Фабрика офицеров - Ганс Кирст
Шрифт:
Интервал:
Закладка:
— Господин обер-лейтенант Крафт ищет, по-видимому, виновного, господин капитан. И я никак не могу отделаться от мысли, что это я — то лицо, которое он ищет.
— Это просто невероятно! — выкрикнул Ратсхельм. — Ведь нет ни малейшего факта, который говорил бы о том, что эта смерть не является результатом обычного несчастного случая.
— К сожалению, господин капитан, — ответил фенрих приглушенным голосом, — при определенных условиях подобный факт может быть сконструирован.
— Но не против же вас, мой дорогой Хохбауэр!
Фенрих ответил таким тоном, в котором, казалось, звучало искреннее сожаление:
— Между лейтенантом Барковом и мною были, к сожалению, довольно-таки натянутые отношения уже с самого начала, этого я отрицать не могу. И господин обер-лейтенант Крафт установит это рано или поздно — если уже не знает об этом.

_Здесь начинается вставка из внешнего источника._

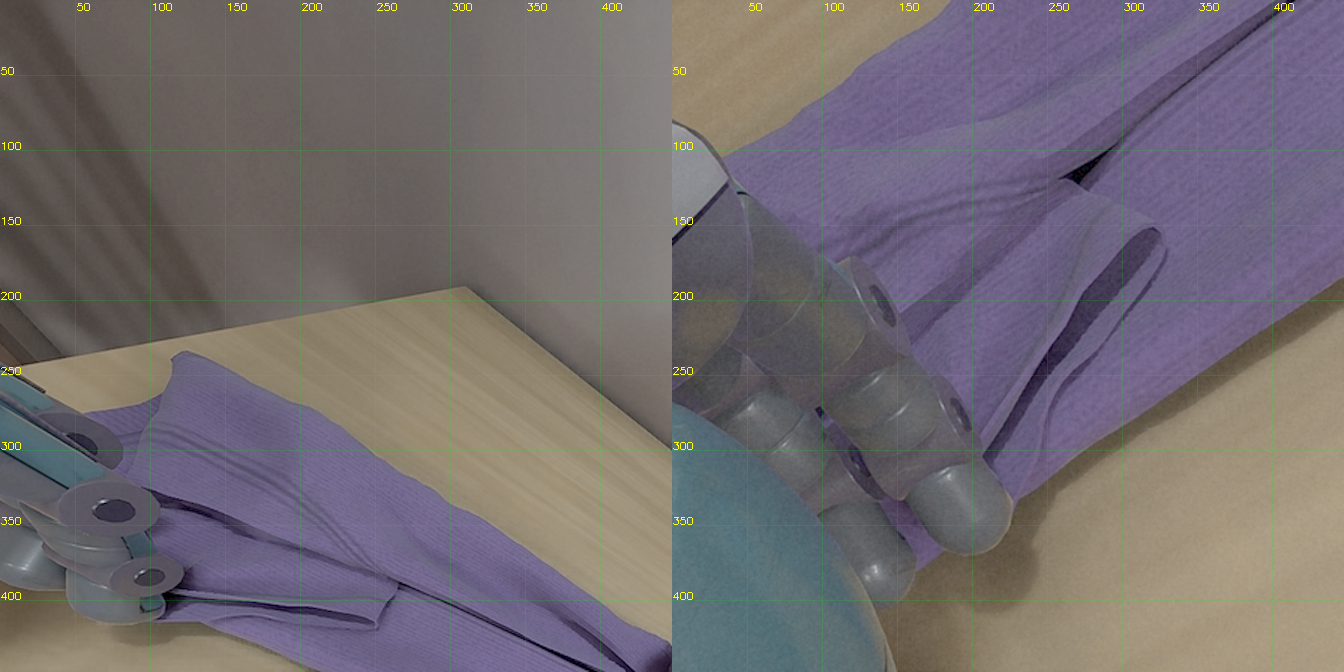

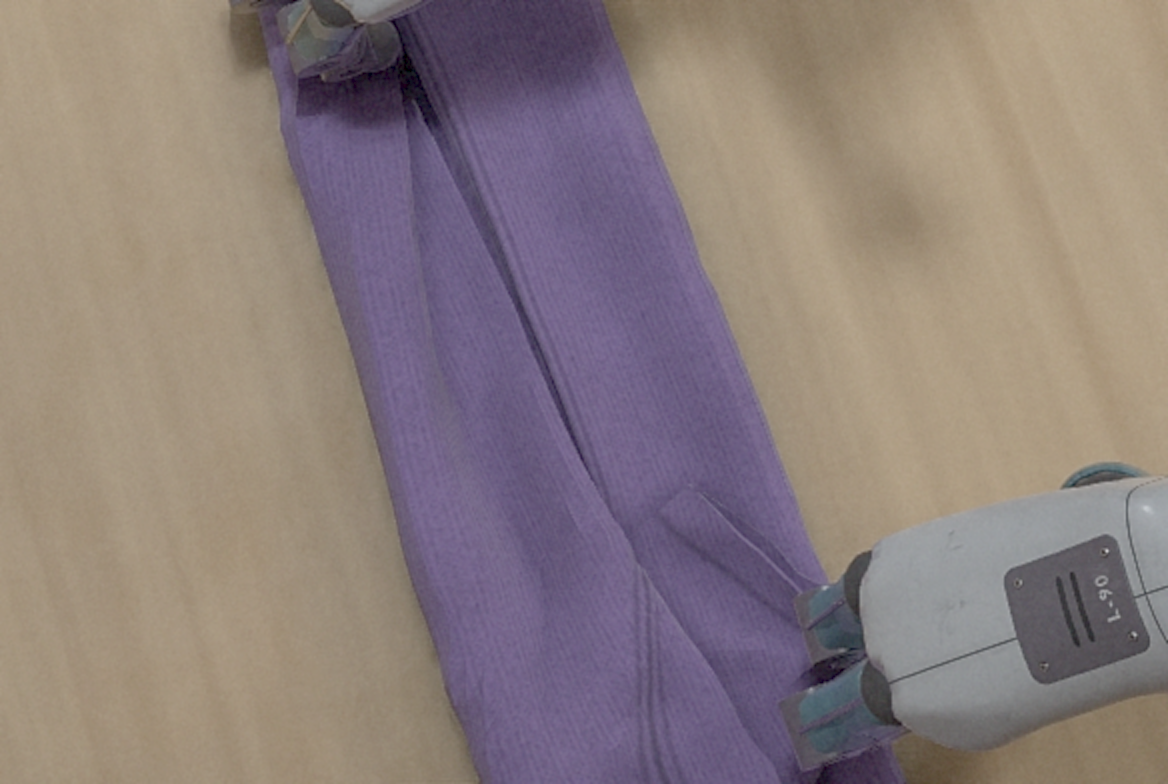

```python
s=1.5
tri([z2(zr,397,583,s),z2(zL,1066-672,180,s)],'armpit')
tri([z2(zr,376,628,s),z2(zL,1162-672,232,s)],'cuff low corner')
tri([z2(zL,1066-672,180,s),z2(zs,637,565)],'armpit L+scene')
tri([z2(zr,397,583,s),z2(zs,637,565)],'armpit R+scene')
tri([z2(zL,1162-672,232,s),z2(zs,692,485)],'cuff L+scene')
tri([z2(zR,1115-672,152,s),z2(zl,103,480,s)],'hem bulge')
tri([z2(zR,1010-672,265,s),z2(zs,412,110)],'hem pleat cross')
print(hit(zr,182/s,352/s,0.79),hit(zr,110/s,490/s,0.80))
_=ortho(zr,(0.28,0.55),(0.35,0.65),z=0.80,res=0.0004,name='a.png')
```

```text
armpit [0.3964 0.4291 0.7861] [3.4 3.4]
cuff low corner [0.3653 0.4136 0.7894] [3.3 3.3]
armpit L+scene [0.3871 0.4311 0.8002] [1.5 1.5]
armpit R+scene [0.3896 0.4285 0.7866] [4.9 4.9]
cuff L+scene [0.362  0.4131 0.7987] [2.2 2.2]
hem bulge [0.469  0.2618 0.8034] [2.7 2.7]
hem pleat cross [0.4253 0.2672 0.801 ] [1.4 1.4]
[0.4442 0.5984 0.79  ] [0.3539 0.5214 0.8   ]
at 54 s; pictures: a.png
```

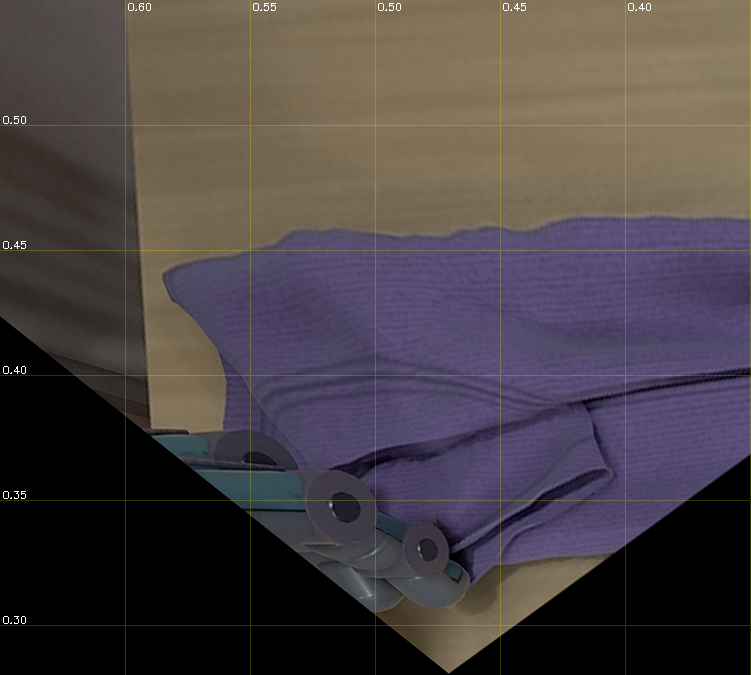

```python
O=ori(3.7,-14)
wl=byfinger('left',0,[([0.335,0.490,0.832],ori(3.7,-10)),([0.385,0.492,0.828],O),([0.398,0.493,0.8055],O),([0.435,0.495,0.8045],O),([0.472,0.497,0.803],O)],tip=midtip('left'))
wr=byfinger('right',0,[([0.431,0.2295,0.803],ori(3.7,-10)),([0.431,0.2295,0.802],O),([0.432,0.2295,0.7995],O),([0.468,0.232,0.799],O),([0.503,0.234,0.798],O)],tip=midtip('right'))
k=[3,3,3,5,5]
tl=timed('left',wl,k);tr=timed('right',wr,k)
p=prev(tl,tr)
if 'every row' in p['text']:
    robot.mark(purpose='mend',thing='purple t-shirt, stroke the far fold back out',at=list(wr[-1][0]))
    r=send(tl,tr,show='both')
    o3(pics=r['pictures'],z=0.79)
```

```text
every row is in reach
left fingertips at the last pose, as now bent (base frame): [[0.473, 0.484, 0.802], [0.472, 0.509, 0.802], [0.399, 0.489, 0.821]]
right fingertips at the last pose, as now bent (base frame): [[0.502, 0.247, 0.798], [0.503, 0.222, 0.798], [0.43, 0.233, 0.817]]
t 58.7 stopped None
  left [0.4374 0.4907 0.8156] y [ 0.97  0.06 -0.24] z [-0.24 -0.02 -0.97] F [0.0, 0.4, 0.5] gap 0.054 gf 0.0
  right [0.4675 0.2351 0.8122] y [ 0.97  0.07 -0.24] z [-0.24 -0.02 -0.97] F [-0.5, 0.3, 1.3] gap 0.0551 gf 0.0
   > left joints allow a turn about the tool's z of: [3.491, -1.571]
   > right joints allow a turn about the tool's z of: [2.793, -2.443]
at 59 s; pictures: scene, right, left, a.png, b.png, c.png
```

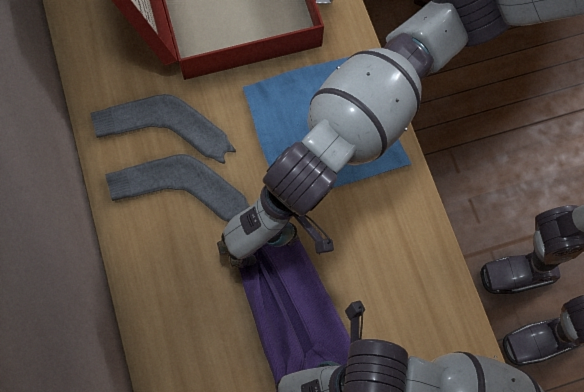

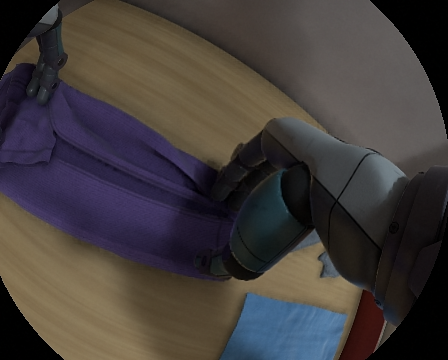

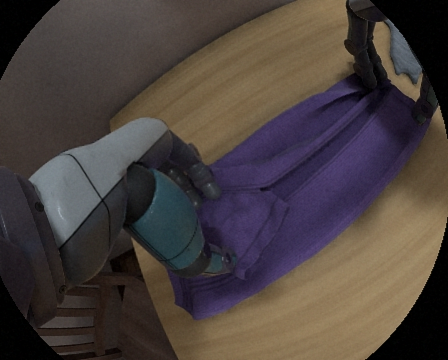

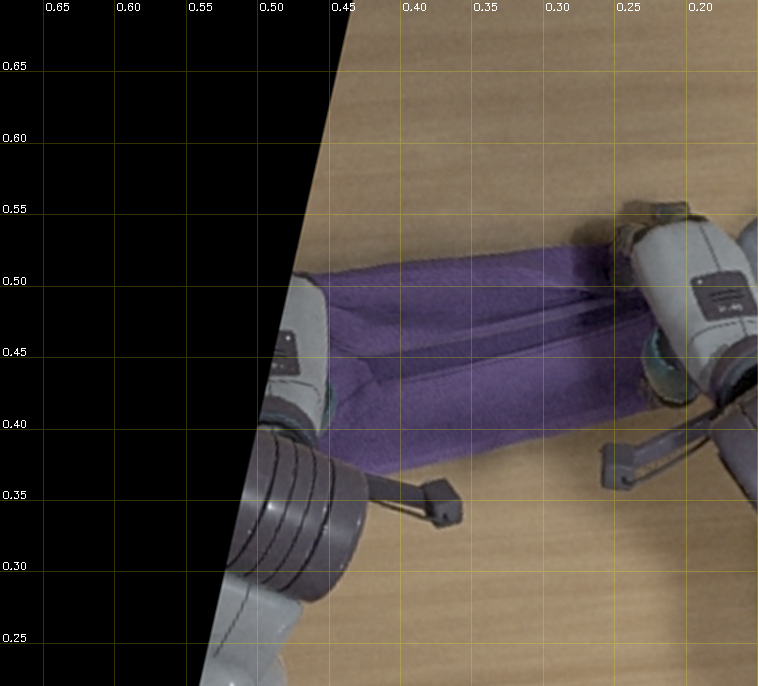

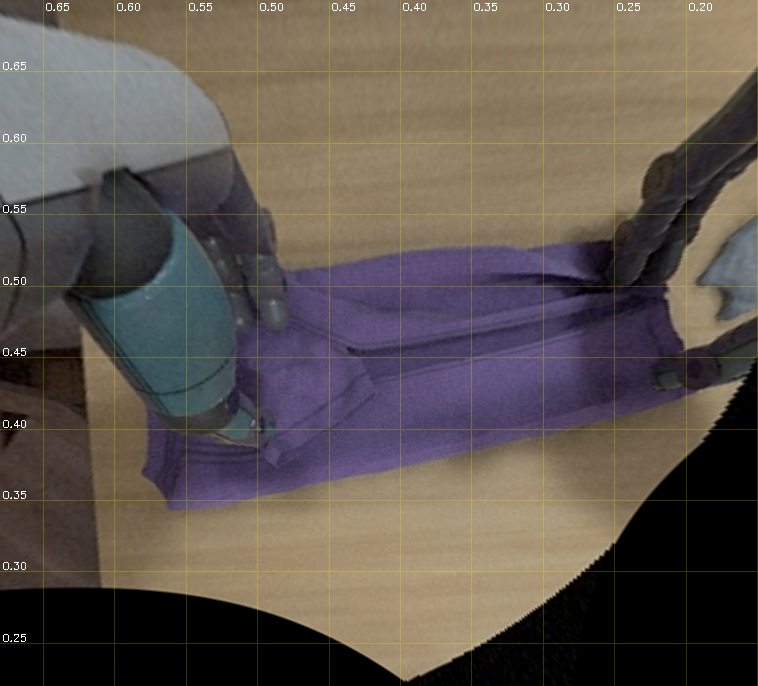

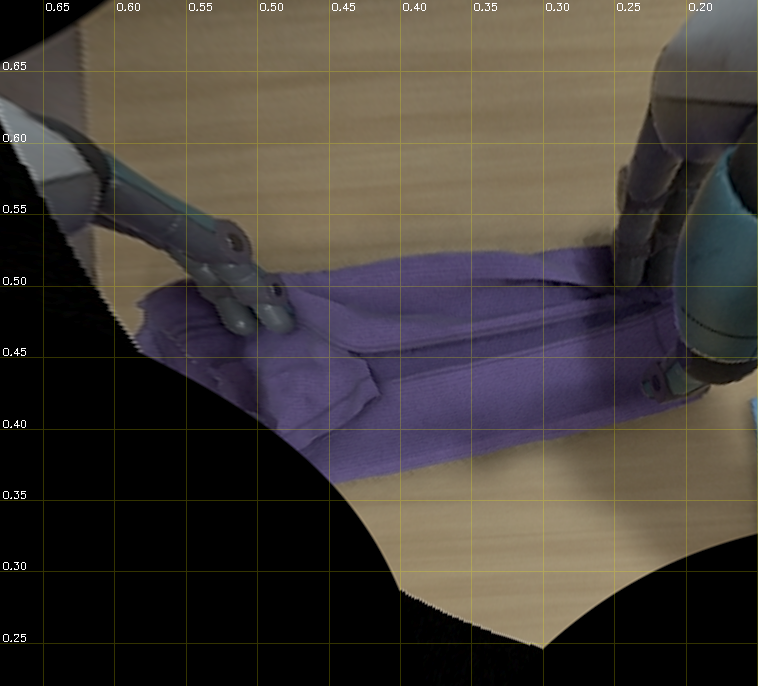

— Мой дорогой Хохбауэр, напряженность, как известно, может привести к улучшению результатов и даже достижению наилучших показателей. Только противоречия приводят к появлению больших гармоний. — Капитан Ратсхельм вслушивался в свои собственные слова не без приподнятого чувства и удовлетворения тем, что в состоянии дать такой отличный ход мыслям.
— Однако имеются противоречия, господин капитан, которые являются непреодолимыми — наподобие тех, из-за которых мы взялись вести эту войну. Не правда ли, господин капитан, для немца не должно быть никаких противоречий с Германией?
— Конечно же нет! — воскликнул Ратсхельм убежденно. — Тот, кто не за Германию, не может быть немцем!
— А наш фюрер — это Германия, не так ли?
Капитан Ратсхельм подтвердил это с большой готовностью. Такой образ мышления был привит ему, и он в это верил, как и миллионы других. Ничто не казалось ему более само собой разумеющимся, чем это: фюрер, рейхсканцлер, верховный главнокомандующий вермахта — он олицетворял Германию! Так же как кайзер — империю, Фридрих Второй — Пруссию. В этом нечего было изменять. Все остальное было государственной изменой. А измена должна, совершенно ясно, караться смертью.
На этом месте Ратсхельм споткнулся. Здесь полет его фантазии остановился: он сам дал ей такую команду. Вид Хохбауэра облегчил ему принятие этого решения: такой был способен лишь на благородные поступки! По-другому и быть не могло.
— Я не мог этому поверить, — сказал фенрих с трогательным, почти беспомощным выражением — поистине Эгмонт, полный печали о несовершенстве мироздания, — но лейтенант Барков осмеливался говорить о нашем фюрере с неуважением, не говоря уже о почитании или любви. И хуже того: он высказывал сомнения в способностях нашего фюрера, критиковал его и, в конце концов, даже стал поносить его.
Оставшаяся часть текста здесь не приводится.